A Nightingale and a Druggie?!?

I read the first stanza of "Ode to a Nightingale" and I was not really sure what some of the words meant so I decided to look them up.

"My heart aches, and a drowsy numbness pains
My sense, as though of hemlock I had drunk,
Or emptied some dull opiate to the drains
One minute past, and Lethe-wards had sunk:
'Tis not through envy of thy happy lot,
But being too happy in thy happiness,
That thou, light-winged Dryad of the trees,
In some melodious plot
Of beechen green, and shadows numberless,
Singest of summer in full-throated ease."

After I looked up hemlock and opiate I came to the realization that this guy is on drugs. He is using the drugs to slip into a world of ignorance. He wants to be like the nightingale and not have a care in the world. He states that he is not jealous of the nightingale's bliss, but that he would like to join the nightingale in its happiness. Like sharing the wealth.


I do not really agree with the use of drugs to help us forget the world. I think that he needs to deal with the problems of life and try to learn from them. We all need have to deal with life and its many dilemmas. Dealing with the hard stuff is the only way that we will can ever learn to grow up.
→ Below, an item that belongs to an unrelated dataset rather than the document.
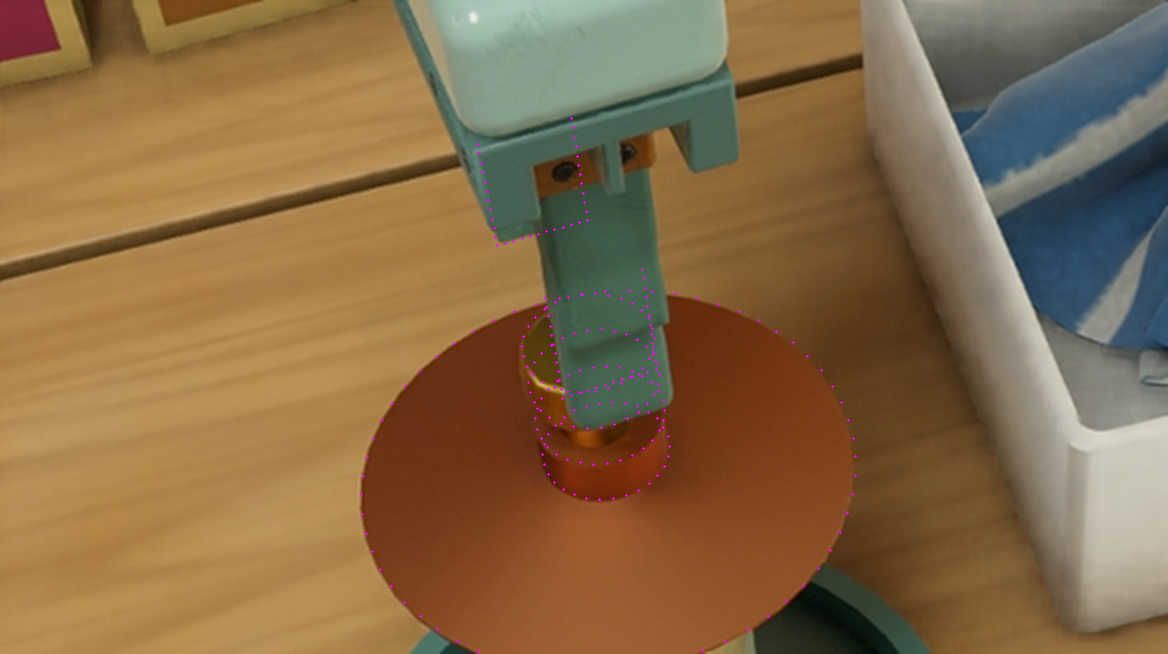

P.S. I commented on Anna Rhodes' "A Bird, a Dog, and Humankind"

1 comment:

  1. I'm not really sure if Keats was on opiates in this poem; note that he says 'as though of some hemlock I had drunk.' Perhaps I'm reading it wrong, but it seems to me that Keats is lulled into this state of thought upon hearing the nightingale's song. I believe he is envious of the nightingale, though I'm not sure why exactly he envies it. Is it because of its blissful state or could it have something to do with the immortality of the nightingale's song? I'm not sure myself, but I don't necessarily thing that this poem doesn't mean he isn't dealing with it--I think his writing is a way of dealing with it. Sometimes we just have to honestly weep, as Job did, over our troubles. He wished for death. I don't think that is wrong until it starts getting put into practice.